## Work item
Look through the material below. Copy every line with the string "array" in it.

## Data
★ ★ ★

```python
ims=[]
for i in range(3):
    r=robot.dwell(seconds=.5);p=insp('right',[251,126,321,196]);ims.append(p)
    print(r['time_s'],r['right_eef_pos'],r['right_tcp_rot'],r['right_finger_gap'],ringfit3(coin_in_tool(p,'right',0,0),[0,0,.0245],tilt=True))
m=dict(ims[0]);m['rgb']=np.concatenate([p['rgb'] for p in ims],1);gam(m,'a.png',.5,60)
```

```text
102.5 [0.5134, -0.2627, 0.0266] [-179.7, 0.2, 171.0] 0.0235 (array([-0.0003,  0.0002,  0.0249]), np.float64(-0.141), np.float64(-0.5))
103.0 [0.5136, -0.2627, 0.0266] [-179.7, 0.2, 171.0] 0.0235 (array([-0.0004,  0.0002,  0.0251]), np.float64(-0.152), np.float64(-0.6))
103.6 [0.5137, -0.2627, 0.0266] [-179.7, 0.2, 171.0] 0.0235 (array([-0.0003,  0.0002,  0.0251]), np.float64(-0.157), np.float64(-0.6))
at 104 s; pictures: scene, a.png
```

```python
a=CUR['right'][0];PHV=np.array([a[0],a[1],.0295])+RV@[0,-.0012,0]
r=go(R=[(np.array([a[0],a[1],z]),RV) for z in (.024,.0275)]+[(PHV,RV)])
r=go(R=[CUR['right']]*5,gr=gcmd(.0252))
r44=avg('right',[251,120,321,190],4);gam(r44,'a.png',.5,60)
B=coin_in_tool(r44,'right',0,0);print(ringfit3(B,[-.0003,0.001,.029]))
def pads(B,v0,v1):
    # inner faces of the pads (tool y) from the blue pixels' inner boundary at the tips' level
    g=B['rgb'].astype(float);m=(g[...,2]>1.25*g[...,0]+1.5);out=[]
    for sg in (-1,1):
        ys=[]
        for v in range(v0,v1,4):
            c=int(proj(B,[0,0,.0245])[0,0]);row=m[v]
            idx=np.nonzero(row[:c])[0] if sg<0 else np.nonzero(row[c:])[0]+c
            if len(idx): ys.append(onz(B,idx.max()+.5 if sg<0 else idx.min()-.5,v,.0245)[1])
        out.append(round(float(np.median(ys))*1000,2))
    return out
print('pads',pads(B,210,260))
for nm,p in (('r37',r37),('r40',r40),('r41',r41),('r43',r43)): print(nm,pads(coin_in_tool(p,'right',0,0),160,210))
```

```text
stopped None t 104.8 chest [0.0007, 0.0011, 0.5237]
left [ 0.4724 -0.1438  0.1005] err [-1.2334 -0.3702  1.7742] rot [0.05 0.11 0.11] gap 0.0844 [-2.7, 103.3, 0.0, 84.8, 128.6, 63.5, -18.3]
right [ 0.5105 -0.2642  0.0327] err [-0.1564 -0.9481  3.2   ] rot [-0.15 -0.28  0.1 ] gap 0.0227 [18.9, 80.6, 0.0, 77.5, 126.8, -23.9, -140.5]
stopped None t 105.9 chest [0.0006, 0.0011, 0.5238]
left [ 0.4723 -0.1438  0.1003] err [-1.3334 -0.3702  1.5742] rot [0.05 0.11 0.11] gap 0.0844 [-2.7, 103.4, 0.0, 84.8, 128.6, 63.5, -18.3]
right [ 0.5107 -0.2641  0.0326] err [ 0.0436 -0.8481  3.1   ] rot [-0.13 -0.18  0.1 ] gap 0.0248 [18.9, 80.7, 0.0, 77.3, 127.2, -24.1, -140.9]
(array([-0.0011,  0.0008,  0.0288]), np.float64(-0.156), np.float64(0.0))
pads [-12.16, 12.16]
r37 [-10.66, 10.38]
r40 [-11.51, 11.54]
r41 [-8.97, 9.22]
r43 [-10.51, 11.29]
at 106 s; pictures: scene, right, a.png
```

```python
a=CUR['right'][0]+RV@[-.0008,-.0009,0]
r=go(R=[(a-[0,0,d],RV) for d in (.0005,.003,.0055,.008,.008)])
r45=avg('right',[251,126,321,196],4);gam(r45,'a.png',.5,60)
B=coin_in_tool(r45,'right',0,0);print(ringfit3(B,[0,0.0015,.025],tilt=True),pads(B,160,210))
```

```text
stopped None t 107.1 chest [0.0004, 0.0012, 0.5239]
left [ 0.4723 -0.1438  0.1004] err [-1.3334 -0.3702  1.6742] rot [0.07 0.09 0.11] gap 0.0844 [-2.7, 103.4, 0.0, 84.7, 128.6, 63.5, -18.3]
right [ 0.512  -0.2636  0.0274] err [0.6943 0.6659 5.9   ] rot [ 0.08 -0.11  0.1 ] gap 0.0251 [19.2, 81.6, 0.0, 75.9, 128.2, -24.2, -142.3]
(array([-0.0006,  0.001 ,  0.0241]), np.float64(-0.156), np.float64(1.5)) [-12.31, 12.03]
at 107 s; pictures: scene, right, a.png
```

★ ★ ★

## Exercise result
102.5 [0.5134, -0.2627, 0.0266] [-179.7, 0.2, 171.0] 0.0235 (array([-0.0003,  0.0002,  0.0249]), np.float64(-0.141), np.float64(-0.5))
103.0 [0.5136, -0.2627, 0.0266] [-179.7, 0.2, 171.0] 0.0235 (array([-0.0004,  0.0002,  0.0251]), np.float64(-0.152), np.float64(-0.6))
103.6 [0.5137, -0.2627, 0.0266] [-179.7, 0.2, 171.0] 0.0235 (array([-0.0003,  0.0002,  0.0251]), np.float64(-0.157), np.float64(-0.6))
a=CUR['right'][0];PHV=np.array([a[0],a[1],.0295])+RV@[0,-.0012,0]
r=go(R=[(np.array([a[0],a[1],z]),RV) for z in (.024,.0275)]+[(PHV,RV)])
(array([-0.0011,  0.0008,  0.0288]), np.float64(-0.156), np.float64(0.0))
(array([-0.0006,  0.001 ,  0.0241]), np.float64(-0.156), np.float64(1.5)) [-12.31, 12.03]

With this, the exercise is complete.